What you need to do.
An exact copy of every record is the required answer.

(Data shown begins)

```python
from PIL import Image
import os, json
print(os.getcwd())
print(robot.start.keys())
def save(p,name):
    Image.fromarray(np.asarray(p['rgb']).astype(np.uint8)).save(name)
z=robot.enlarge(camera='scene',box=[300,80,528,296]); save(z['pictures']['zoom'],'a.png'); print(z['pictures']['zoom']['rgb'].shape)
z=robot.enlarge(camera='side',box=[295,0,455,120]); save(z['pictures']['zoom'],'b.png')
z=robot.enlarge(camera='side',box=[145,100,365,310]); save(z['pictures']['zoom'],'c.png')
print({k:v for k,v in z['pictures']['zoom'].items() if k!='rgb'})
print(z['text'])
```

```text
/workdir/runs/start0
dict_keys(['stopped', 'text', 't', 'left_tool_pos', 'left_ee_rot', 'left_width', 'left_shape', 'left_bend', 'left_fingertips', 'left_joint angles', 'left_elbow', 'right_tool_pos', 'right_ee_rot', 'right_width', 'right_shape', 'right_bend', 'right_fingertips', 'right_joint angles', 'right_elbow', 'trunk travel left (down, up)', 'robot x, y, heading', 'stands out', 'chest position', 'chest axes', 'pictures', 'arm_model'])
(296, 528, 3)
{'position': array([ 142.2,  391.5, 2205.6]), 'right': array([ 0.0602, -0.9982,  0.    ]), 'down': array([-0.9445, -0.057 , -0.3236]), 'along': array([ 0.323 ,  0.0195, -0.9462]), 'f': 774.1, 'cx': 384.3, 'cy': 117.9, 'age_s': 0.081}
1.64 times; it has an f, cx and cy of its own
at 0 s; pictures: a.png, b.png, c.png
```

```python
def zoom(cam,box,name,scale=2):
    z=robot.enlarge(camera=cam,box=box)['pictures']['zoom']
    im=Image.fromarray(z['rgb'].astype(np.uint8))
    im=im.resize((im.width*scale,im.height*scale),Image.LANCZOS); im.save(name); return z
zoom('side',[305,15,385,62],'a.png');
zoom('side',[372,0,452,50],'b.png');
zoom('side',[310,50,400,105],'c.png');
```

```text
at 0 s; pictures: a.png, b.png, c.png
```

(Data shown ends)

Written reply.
```python
from PIL import Image
import os, json
print(os.getcwd())
print(robot.start.keys())
def save(p,name):
    Image.fromarray(np.asarray(p['rgb']).astype(np.uint8)).save(name)
z=robot.enlarge(camera='scene',box=[300,80,528,296]); save(z['pictures']['zoom'],'a.png'); print(z['pictures']['zoom']['rgb'].shape)
z=robot.enlarge(camera='side',box=[295,0,455,120]); save(z['pictures']['zoom'],'b.png')
z=robot.enlarge(camera='side',box=[145,100,365,310]); save(z['pictures']['zoom'],'c.png')
print({k:v for k,v in z['pictures']['zoom'].items() if k!='rgb'})
print(z['text'])
```

```text
/workdir/runs/start0
dict_keys(['stopped', 'text', 't', 'left_tool_pos', 'left_ee_rot', 'left_width', 'left_shape', 'left_bend', 'left_fingertips', 'left_joint angles', 'left_elbow', 'right_tool_pos', 'right_ee_rot', 'right_width', 'right_shape', 'right_bend', 'right_fingertips', 'right_joint angles', 'right_elbow', 'trunk travel left (down, up)', 'robot x, y, heading', 'stands out', 'chest position', 'chest axes', 'pictures', 'arm_model'])
(296, 528, 3)
{'position': array([ 142.2,  391.5, 2205.6]), 'right': array([ 0.0602, -0.9982,  0.    ]), 'down': array([-0.9445, -0.057 , -0.3236]), 'along': array([ 0.323 ,  0.0195, -0.9462]), 'f': 774.1, 'cx': 384.3, 'cy': 117.9, 'age_s': 0.081}
1.64 times; it has an f, cx and cy of its own
at 0 s; pictures: a.png, b.png, c.png
```

```python
def zoom(cam,box,name,scale=2):
    z=robot.enlarge(camera=cam,box=box)['pictures']['zoom']
    im=Image.fromarray(z['rgb'].astype(np.uint8))
    im=im.resize((im.width*scale,im.height*scale),Image.LANCZOS); im.save(name); return z
zoom('side',[305,15,385,62],'a.png');
zoom('side',[372,0,452,50],'b.png');
zoom('side',[310,50,400,105],'c.png');
```

```text
at 0 s; pictures: a.png, b.png, c.png
```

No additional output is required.